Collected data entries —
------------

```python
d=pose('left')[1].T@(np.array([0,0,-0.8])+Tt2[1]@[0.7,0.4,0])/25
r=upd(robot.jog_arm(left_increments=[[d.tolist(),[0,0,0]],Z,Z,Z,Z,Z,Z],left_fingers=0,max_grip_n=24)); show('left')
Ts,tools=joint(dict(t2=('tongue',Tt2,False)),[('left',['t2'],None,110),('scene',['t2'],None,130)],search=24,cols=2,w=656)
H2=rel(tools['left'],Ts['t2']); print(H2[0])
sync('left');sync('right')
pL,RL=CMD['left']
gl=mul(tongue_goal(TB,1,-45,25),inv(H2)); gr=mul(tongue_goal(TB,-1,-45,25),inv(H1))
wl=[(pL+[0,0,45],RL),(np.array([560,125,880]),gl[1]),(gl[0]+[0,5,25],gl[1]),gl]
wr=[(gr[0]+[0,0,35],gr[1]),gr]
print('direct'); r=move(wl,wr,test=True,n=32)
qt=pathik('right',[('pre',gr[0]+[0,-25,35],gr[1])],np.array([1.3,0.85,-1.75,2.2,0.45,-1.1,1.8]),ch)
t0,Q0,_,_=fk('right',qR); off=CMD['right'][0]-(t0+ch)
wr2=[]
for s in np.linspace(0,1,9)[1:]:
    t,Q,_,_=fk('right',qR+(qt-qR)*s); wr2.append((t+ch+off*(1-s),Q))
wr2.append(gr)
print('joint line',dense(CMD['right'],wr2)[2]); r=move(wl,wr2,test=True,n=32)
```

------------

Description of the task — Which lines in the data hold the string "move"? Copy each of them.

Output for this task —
print('direct'); r=move(wl,wr,test=True,n=32)
print('joint line',dense(CMD['right'],wr2)[2]); r=move(wl,wr2,test=True,n=32)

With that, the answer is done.